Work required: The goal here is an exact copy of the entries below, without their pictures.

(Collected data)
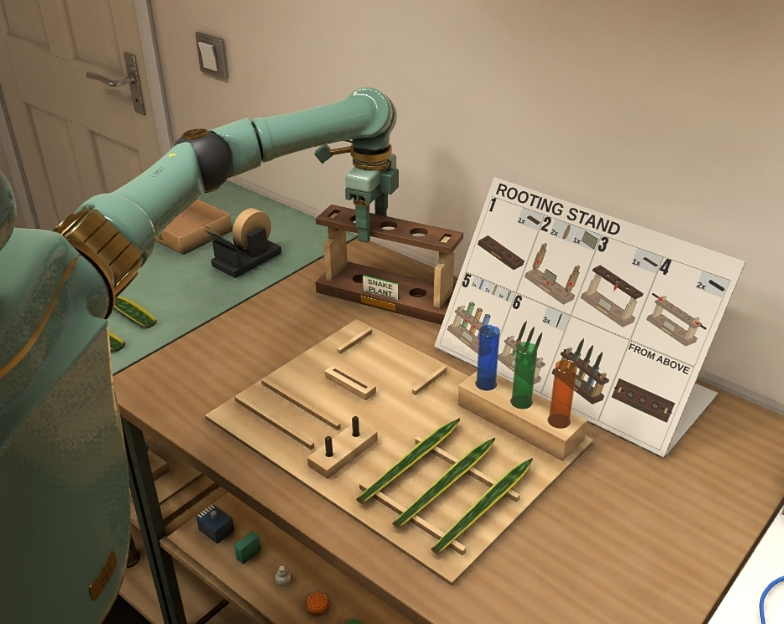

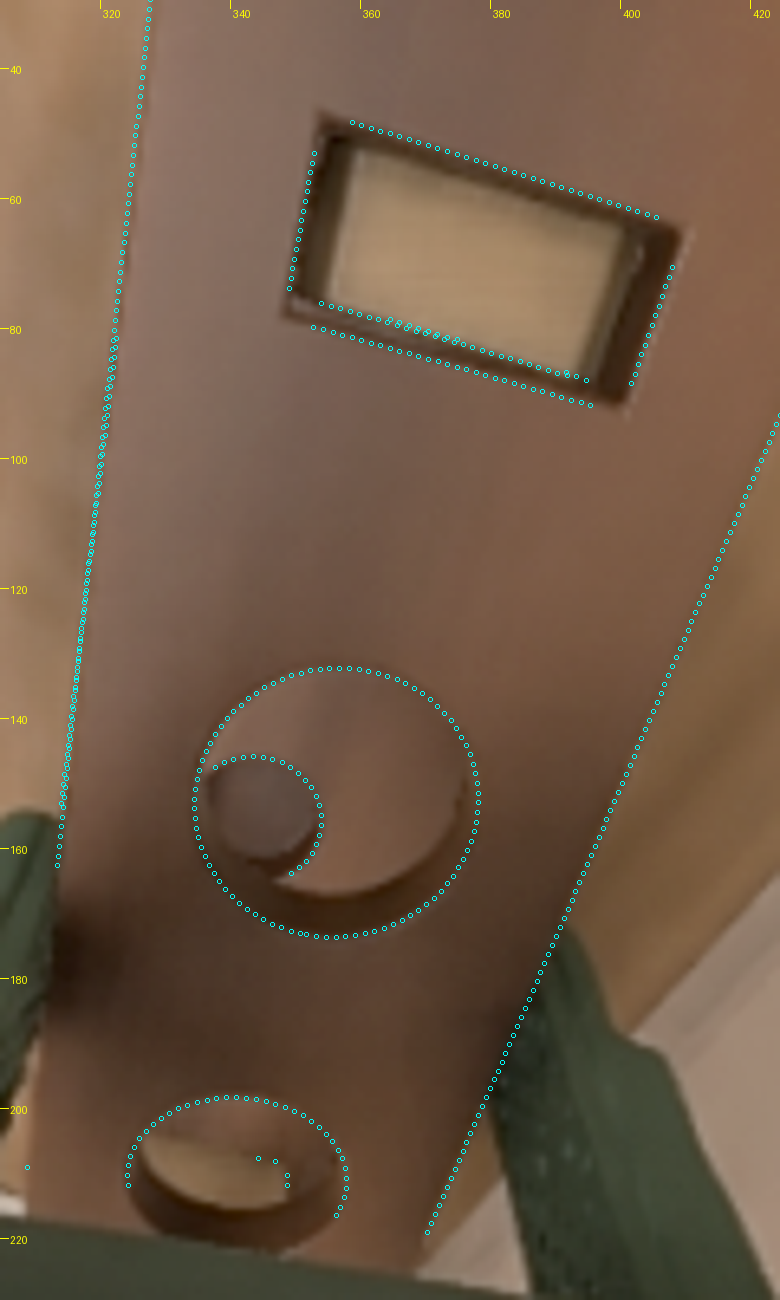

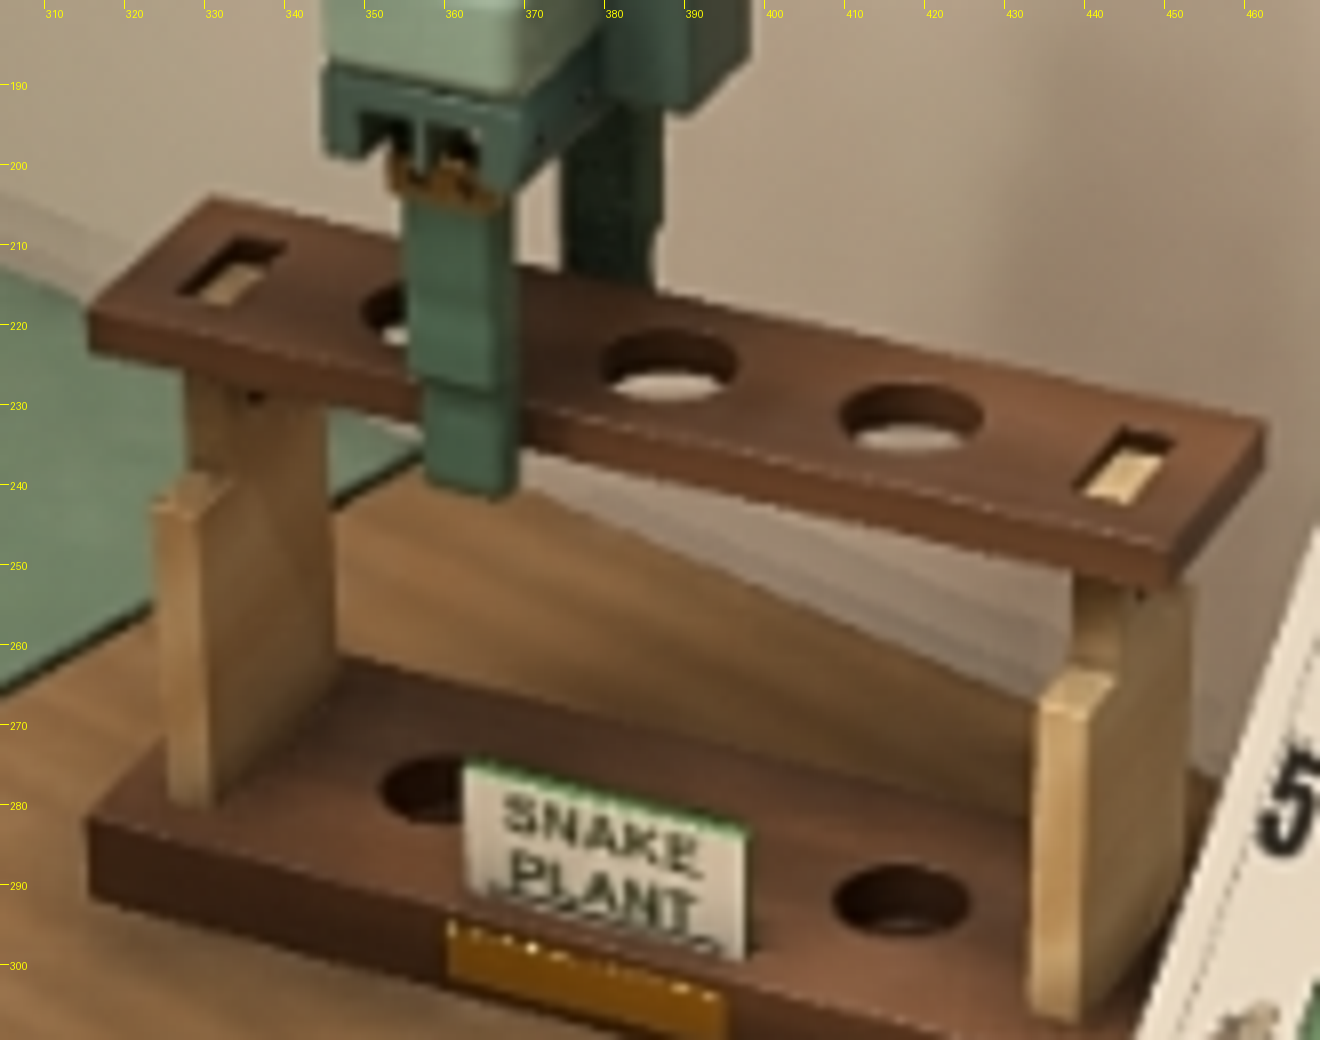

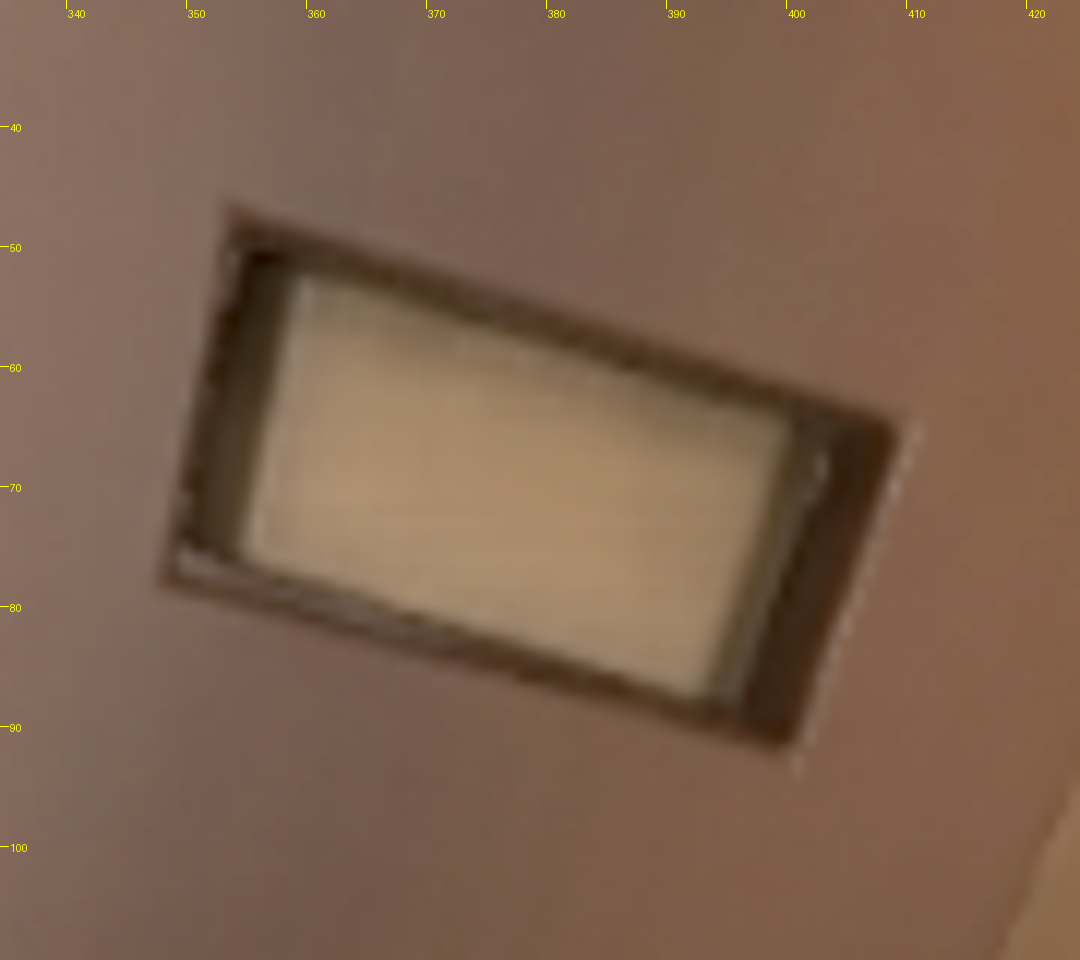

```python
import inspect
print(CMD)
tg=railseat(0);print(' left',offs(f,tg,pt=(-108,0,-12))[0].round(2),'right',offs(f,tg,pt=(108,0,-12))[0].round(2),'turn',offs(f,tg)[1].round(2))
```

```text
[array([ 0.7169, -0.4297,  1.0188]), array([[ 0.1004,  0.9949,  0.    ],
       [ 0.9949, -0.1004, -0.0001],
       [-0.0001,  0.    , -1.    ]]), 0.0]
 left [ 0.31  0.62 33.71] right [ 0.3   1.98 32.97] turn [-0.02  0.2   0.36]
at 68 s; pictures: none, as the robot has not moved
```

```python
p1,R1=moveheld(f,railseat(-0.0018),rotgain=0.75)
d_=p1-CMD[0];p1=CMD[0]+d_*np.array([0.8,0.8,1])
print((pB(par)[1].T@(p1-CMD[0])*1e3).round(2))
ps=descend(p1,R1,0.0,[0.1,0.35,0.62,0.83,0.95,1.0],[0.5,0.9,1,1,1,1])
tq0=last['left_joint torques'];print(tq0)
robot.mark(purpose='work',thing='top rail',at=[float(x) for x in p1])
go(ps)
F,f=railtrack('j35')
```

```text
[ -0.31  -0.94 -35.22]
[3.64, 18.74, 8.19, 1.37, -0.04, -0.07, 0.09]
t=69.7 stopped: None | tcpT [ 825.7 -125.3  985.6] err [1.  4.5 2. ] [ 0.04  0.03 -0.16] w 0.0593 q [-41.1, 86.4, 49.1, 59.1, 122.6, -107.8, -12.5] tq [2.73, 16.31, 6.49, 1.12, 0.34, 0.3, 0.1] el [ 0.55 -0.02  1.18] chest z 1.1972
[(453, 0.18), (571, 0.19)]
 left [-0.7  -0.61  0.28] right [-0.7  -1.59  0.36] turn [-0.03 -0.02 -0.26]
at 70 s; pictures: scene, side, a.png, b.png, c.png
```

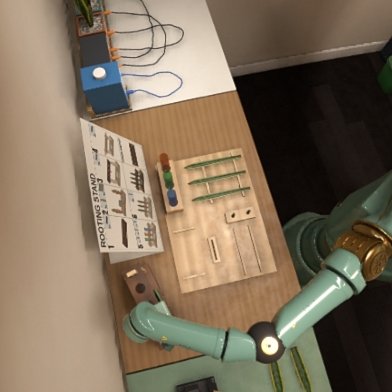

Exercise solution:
```python
import inspect
print(CMD)
tg=railseat(0);print(' left',offs(f,tg,pt=(-108,0,-12))[0].round(2),'right',offs(f,tg,pt=(108,0,-12))[0].round(2),'turn',offs(f,tg)[1].round(2))
```

```text
[array([ 0.7169, -0.4297,  1.0188]), array([[ 0.1004,  0.9949,  0.    ],
       [ 0.9949, -0.1004, -0.0001],
       [-0.0001,  0.    , -1.    ]]), 0.0]
 left [ 0.31  0.62 33.71] right [ 0.3   1.98 32.97] turn [-0.02  0.2   0.36]
at 68 s; pictures: none, as the robot has not moved
```

```python
p1,R1=moveheld(f,railseat(-0.0018),rotgain=0.75)
d_=p1-CMD[0];p1=CMD[0]+d_*np.array([0.8,0.8,1])
print((pB(par)[1].T@(p1-CMD[0])*1e3).round(2))
ps=descend(p1,R1,0.0,[0.1,0.35,0.62,0.83,0.95,1.0],[0.5,0.9,1,1,1,1])
tq0=last['left_joint torques'];print(tq0)
robot.mark(purpose='work',thing='top rail',at=[float(x) for x in p1])
go(ps)
F,f=railtrack('j35')
```

```text
[ -0.31  -0.94 -35.22]
[3.64, 18.74, 8.19, 1.37, -0.04, -0.07, 0.09]
t=69.7 stopped: None | tcpT [ 825.7 -125.3  985.6] err [1.  4.5 2. ] [ 0.04  0.03 -0.16] w 0.0593 q [-41.1, 86.4, 49.1, 59.1, 122.6, -107.8, -12.5] tq [2.73, 16.31, 6.49, 1.12, 0.34, 0.3, 0.1] el [ 0.55 -0.02  1.18] chest z 1.1972
[(453, 0.18), (571, 0.19)]
 left [-0.7  -0.61  0.28] right [-0.7  -1.59  0.36] turn [-0.03 -0.02 -0.26]
at 70 s; pictures: scene, side, a.png, b.png, c.png
```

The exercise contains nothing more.